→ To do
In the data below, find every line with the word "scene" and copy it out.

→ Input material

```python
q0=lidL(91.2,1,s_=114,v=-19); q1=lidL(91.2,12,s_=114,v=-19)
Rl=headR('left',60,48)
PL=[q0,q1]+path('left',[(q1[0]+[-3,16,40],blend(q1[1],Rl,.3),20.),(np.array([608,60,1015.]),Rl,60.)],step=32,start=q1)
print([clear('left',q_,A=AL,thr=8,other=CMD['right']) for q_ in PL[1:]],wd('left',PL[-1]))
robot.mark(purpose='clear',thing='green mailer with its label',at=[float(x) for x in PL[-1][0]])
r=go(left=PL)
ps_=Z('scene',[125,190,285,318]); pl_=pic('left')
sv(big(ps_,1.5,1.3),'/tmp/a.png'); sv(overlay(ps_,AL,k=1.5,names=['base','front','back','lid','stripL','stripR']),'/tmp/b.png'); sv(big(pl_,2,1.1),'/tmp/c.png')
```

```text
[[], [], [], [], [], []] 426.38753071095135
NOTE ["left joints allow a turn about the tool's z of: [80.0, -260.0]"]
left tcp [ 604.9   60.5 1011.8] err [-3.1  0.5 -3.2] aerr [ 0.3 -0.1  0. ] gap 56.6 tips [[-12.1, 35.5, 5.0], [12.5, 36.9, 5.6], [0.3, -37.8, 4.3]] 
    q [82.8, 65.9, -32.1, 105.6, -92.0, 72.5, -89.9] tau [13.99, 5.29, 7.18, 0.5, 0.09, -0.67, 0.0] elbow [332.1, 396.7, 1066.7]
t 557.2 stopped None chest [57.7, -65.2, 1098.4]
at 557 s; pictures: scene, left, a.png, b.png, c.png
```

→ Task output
ps_=Z('scene',[125,190,285,318]); pl_=pic('left')
at 557 s; pictures: scene, left, a.png, b.png, c.png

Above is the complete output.